The differential effect of high-level, high-volume delivery hospital demonstrated for racial and ethnic groups was not seen for insurance groups, despite significant overlap between minority racial or ethnic identity and lower socioeconomic status. Hispanic neonates were more likely to be publicly insured or uninsured and demonstrated a morbidity benefit from high-level, high-volume delivery hospital across all cohorts. Meanwhile, Asian infants were among the least likely to be publicly insured, but demonstrated a trend toward benefit from high-level, high-volume delivery hospital that was similar to the trend noted for Hispanic neonates. This suggests that the morbidity effect may be truly associated with race/ethnicity rather than a confounding payment status effect. The absence of a significant interaction between payment status and delivery hospital may reflect a smaller difference in baseline delivery hospital quality between privately insured and publicly insured neonates than the difference that has been previously described between racial/ethnic groups [12,13,14]. Regional variation between states with different health care payment structures could also minimize the overall payment status effect size. Finally, it is also important to acknowledge that our study was not powered to detect differences in morbidity effect between insurance subgroups and our insurance categorizations may therefore not ideally reflect socioeconomic status. Further analyses should seek to describe and explain this discrepancy between racial/ethnic and payment status effects.

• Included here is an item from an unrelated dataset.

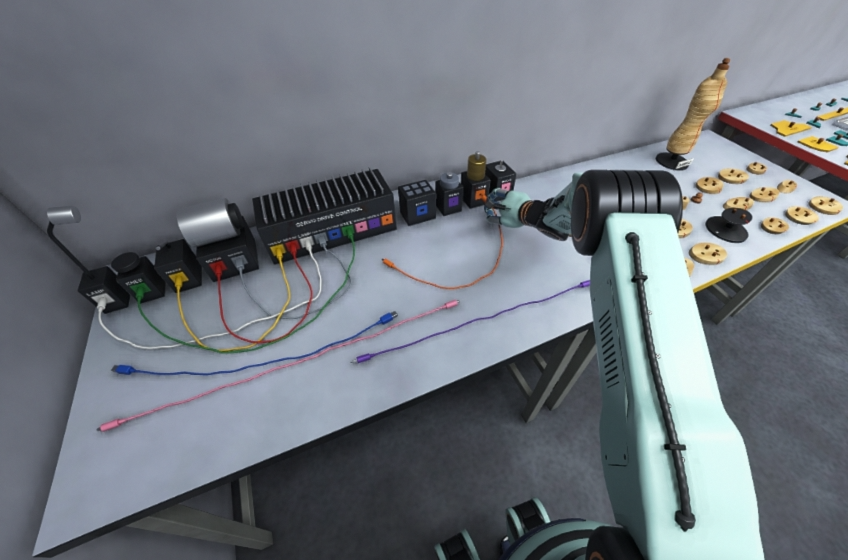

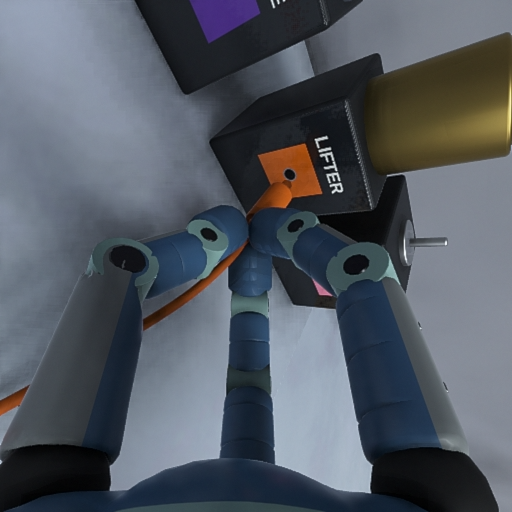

There are some limitations when assessing our data. First, we did not specifically consider how social and economic factors impact delivery hospital choice. In our cohort, a higher percentage of minority and privately insured neonates were born at hospitals with high-level, high-volume NICUs. If the factors prompting these differences in birth hospital choice also altered infants’ baseline risks for mortality and morbidity, they could have confounded our interaction terms. There are limited to no data on the factors influencing choice of delivery hospitals for patients, particularly those with public insurance or of minority racial/ethnic status. These factors could also vary between states with different health care funding and delivery structures. Future studies should consider factors such as hospital demographics and distance between residence and birth hospital to account for factors underlying birth hospital choice [9].

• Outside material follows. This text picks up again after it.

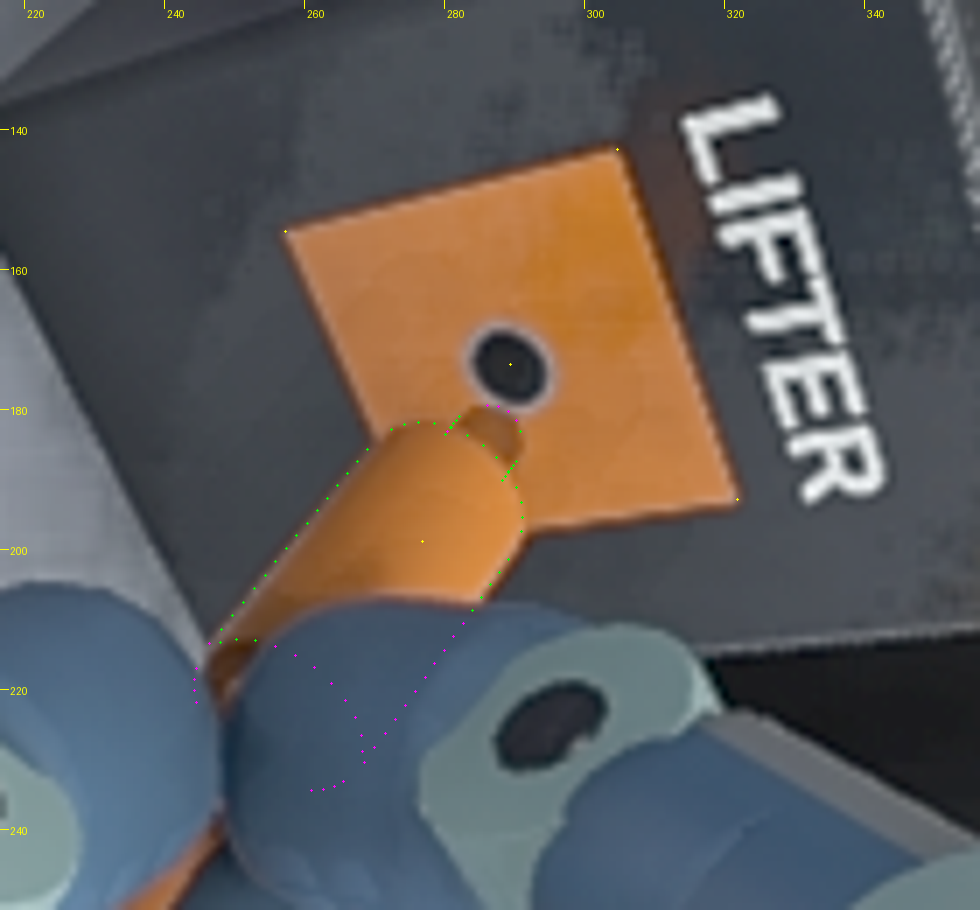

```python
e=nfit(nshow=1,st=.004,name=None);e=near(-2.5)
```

Further, we relied on self-identified racial and ethnic categories in our data analysis. There is widespread uncertainty about the utility of racial and ethnic grouping in predicting outcomes for individual patients given heterogeneity within groups and variable self-identification [37,38,39,40]. The categories in our dataset also preclude potentially important distinctions by subgroup, such as Middle Eastern and North African individuals or Hispanic individuals of variable geographic origin. Finally, we relied on International Classification of Disease, Ninth Revision, Clinical Modification (ICD-9-CM) codes to identify neonatal complications. Variability in birth hospital coding methods could therefore have affected accuracy in enumerating our outcome measures, although this has not been demonstrated in other work.

Ultimately, our results suggest that minority premature infants—Hispanic infants in particular—show a reduction in the odds of common morbidities of preterm birth compared to non-Hispanic white neonates when they deliver at hospitals with high-level and high-volume neonatal intensive care units. Neonatal intensive care unit regionalization efforts should continue and special efforts should be made to ensure that minority women can access these high-level services. To reduce disparities between hospitals serving primarily minority versus primarily non-Hispanic white patients, efforts should be made to equalize the quality of standard obstetric and neonatal services.